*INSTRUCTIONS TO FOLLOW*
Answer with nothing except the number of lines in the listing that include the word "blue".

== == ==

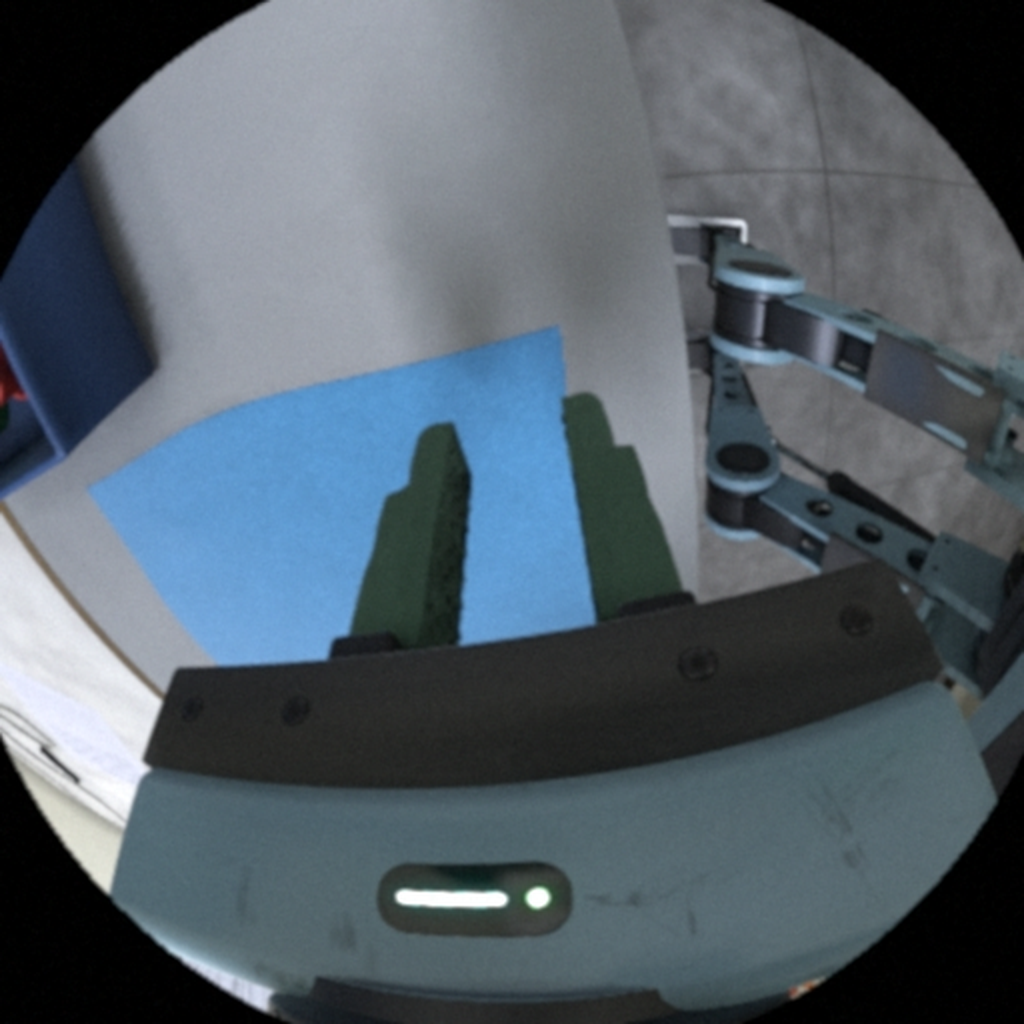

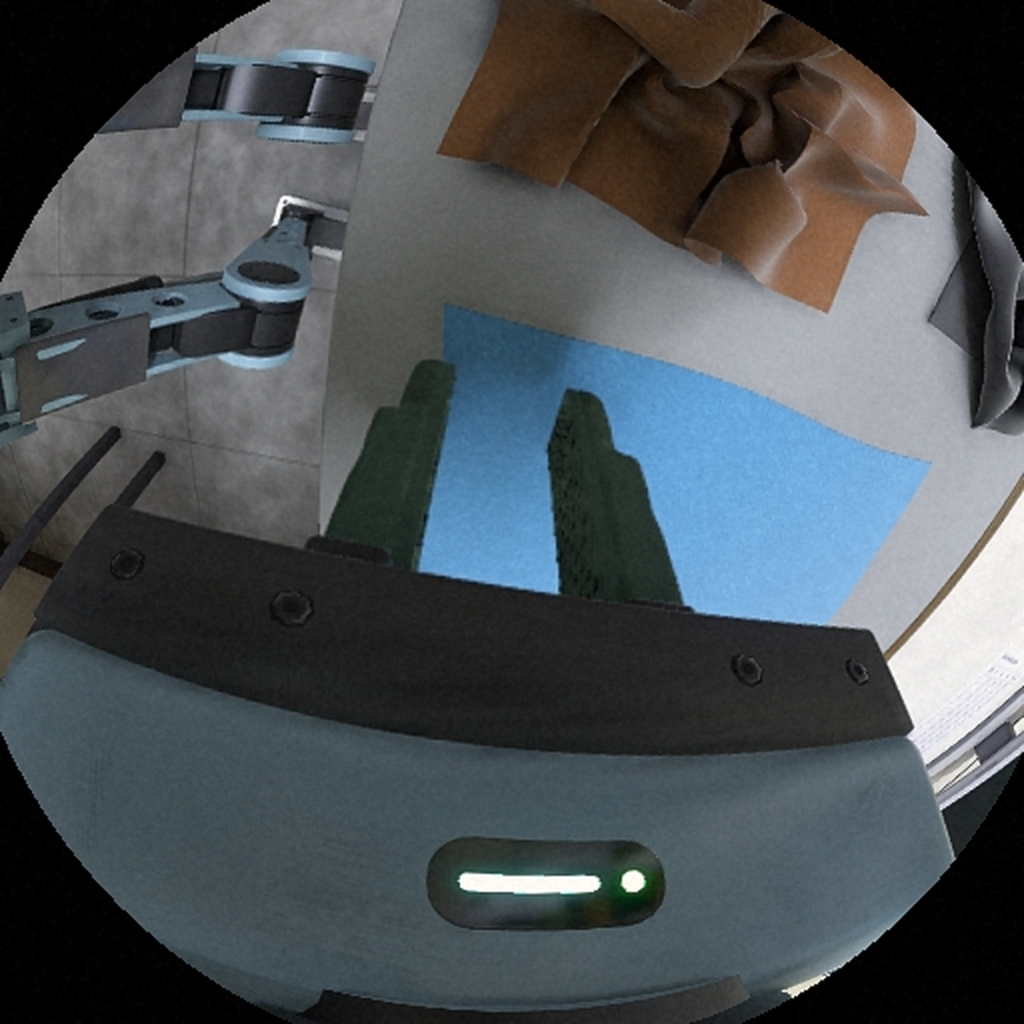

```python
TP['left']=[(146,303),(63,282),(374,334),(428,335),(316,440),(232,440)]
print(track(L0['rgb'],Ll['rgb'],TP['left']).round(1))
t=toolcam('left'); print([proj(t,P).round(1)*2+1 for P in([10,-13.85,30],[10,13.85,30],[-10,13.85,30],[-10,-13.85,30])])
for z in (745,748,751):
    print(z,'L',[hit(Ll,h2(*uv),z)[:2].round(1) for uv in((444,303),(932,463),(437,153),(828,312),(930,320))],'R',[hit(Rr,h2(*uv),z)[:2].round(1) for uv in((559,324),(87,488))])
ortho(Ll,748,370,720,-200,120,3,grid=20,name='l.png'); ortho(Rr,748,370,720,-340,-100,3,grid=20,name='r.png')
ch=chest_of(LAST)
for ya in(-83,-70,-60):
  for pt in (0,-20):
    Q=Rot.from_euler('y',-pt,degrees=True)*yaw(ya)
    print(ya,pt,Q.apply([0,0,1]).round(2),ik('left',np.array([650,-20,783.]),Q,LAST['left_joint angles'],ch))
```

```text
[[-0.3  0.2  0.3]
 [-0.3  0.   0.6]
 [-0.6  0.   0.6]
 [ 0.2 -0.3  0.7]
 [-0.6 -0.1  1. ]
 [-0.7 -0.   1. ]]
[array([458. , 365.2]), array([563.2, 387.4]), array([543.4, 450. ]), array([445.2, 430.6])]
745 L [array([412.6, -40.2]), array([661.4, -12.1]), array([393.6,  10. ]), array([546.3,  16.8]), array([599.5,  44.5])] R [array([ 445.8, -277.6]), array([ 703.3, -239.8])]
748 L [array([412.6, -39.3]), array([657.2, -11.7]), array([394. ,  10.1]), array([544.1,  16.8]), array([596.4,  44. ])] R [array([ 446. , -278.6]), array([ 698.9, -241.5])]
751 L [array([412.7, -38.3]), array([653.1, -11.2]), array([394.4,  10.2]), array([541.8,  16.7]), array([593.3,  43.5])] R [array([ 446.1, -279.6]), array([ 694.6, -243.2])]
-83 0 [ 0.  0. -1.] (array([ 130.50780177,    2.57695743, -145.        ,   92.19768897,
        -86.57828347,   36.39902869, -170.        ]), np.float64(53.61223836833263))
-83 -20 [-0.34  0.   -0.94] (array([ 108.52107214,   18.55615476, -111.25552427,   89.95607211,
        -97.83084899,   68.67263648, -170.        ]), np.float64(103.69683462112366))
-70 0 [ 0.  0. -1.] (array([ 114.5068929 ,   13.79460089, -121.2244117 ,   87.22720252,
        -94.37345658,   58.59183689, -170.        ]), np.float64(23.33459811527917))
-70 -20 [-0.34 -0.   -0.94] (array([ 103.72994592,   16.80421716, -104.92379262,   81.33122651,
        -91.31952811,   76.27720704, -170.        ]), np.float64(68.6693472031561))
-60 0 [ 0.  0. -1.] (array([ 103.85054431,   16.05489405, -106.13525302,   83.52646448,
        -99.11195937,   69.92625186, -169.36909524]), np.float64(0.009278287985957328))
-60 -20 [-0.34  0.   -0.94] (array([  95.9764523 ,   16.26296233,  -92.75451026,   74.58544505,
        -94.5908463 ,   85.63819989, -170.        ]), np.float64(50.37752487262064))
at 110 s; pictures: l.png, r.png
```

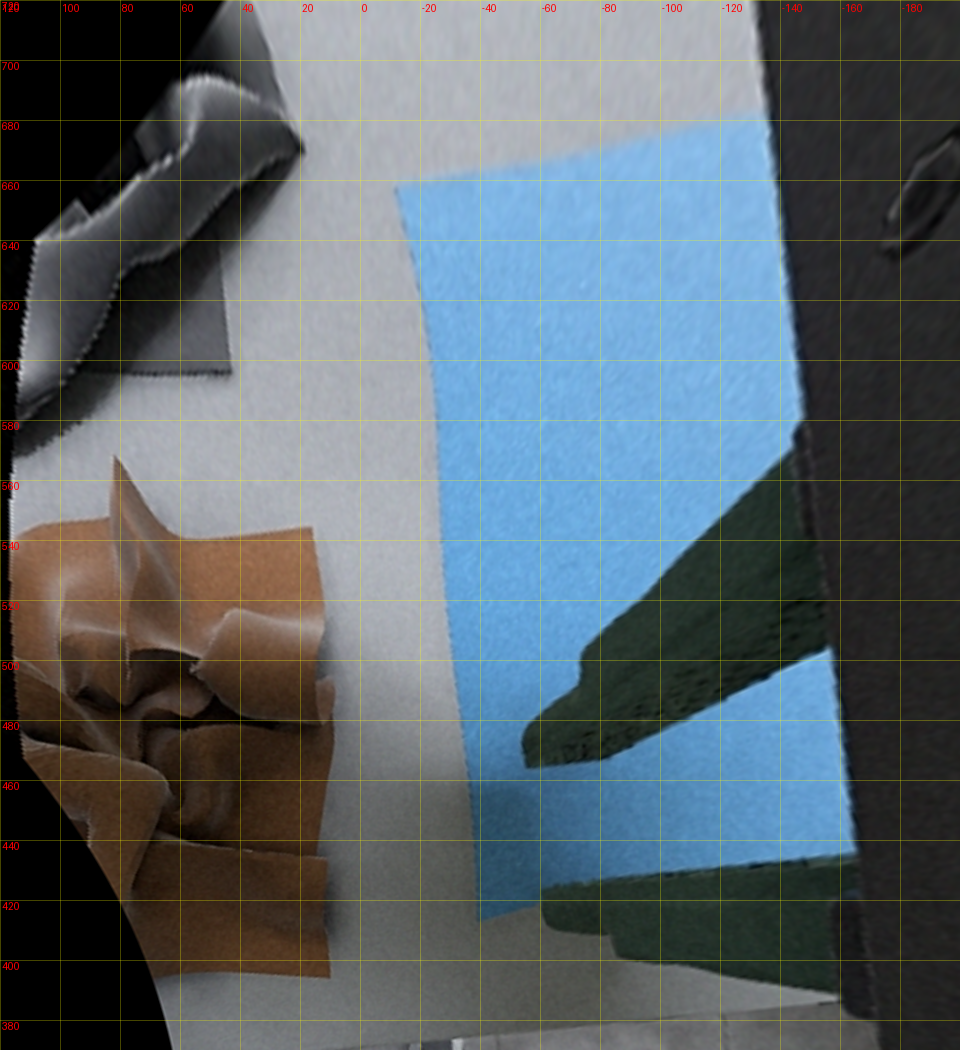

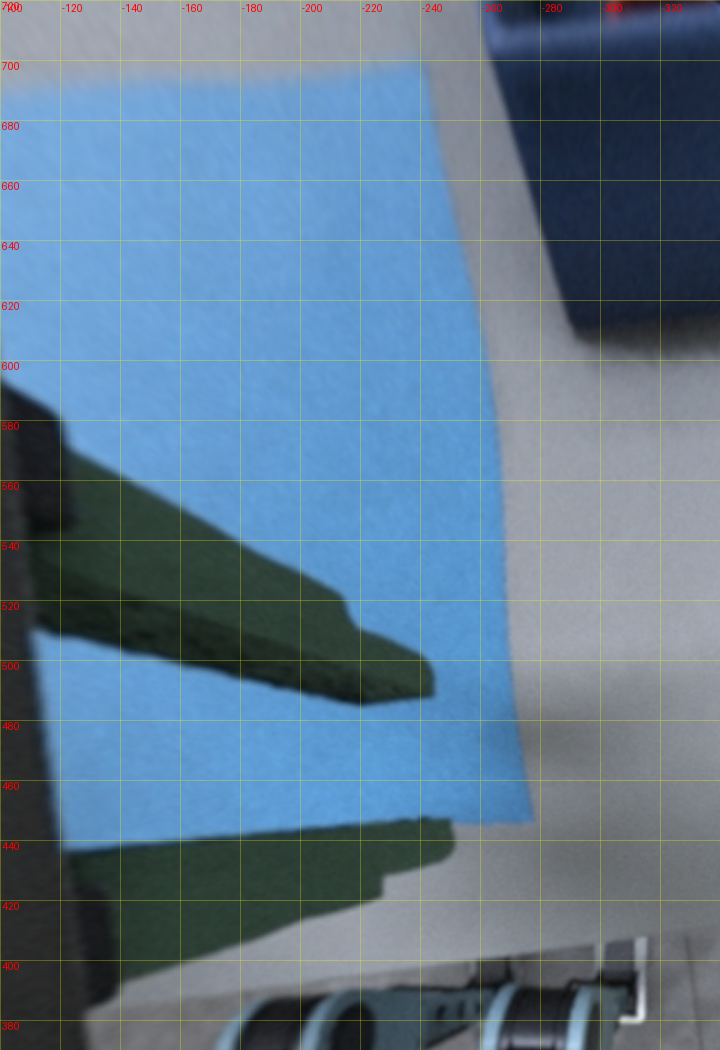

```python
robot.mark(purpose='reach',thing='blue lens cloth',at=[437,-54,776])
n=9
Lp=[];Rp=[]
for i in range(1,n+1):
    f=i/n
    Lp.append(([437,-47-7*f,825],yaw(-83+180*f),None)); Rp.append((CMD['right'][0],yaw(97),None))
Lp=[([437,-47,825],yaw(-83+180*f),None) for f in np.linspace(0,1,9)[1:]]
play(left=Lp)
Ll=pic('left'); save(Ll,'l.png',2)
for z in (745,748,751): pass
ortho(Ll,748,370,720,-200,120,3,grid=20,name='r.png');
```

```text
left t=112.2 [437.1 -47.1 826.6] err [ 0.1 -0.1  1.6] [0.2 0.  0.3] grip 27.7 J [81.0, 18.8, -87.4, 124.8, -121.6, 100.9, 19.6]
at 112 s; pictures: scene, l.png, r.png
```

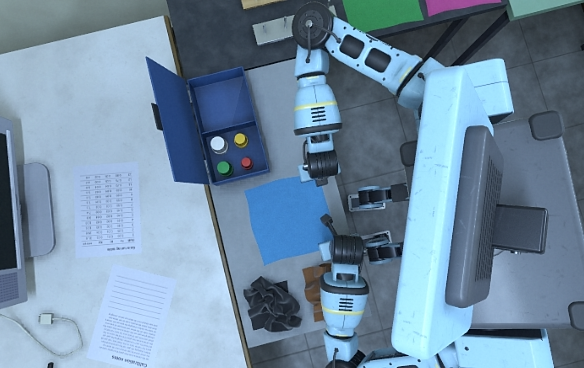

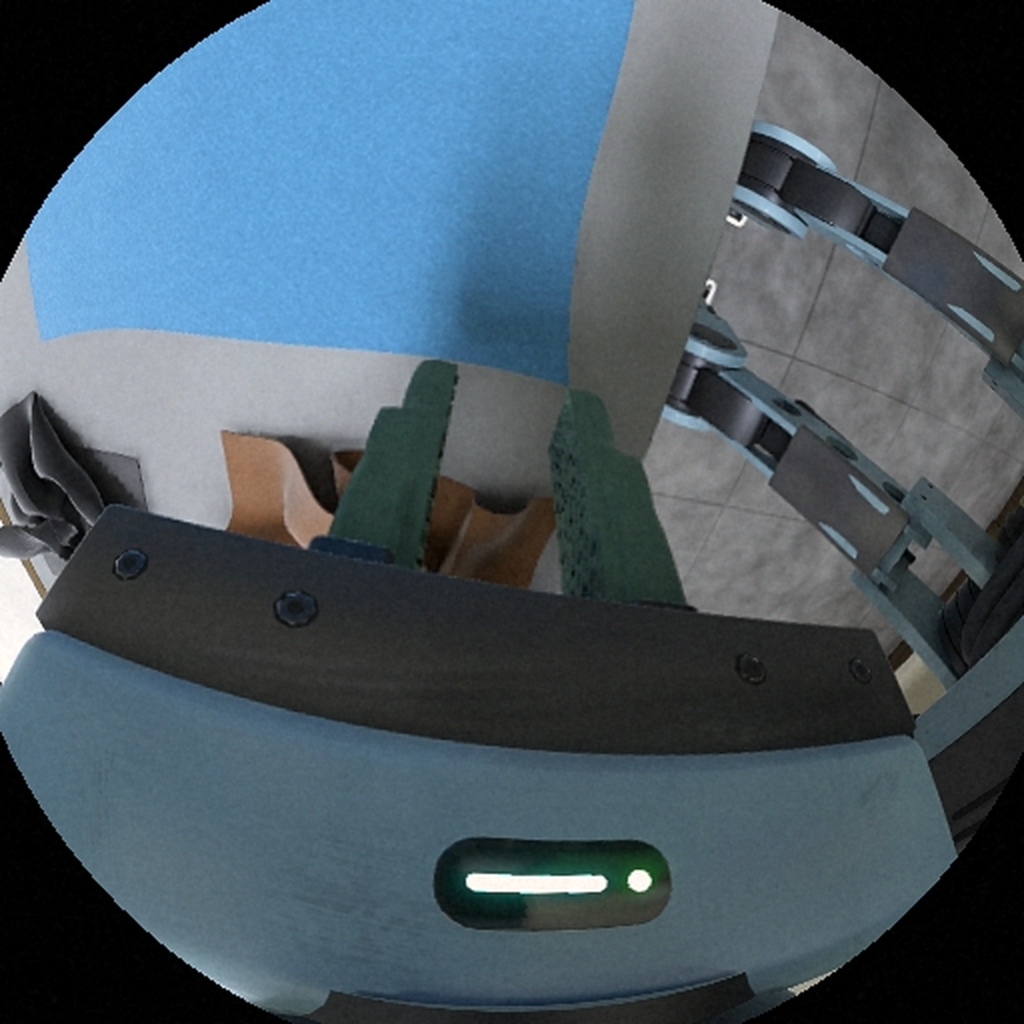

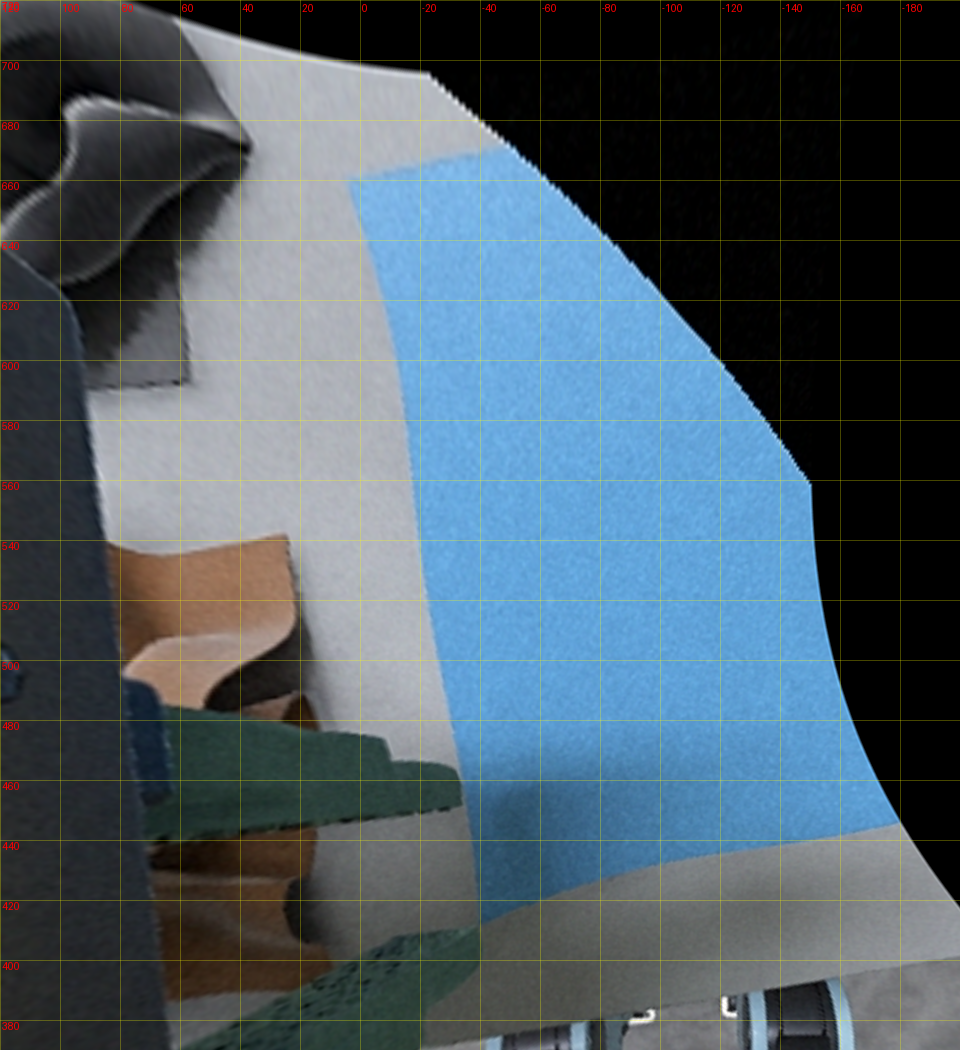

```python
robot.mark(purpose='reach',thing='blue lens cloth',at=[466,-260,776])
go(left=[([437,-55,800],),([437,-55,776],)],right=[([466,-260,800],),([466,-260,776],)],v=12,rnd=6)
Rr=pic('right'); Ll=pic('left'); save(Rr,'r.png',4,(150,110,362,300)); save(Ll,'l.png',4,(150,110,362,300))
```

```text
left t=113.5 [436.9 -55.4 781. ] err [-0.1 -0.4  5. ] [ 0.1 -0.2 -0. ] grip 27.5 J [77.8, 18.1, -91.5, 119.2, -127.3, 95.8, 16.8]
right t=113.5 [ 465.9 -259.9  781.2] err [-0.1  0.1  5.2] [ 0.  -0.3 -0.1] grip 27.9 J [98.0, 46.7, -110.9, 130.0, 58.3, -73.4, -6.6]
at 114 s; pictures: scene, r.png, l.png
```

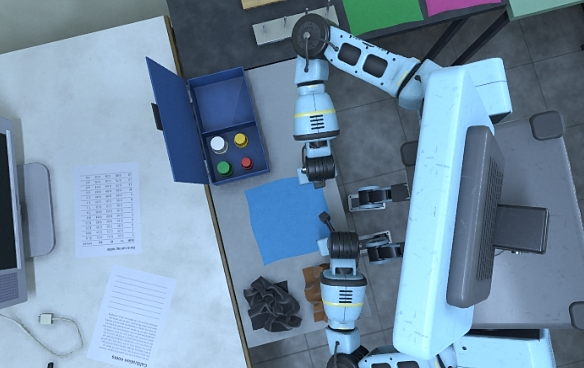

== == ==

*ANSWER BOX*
2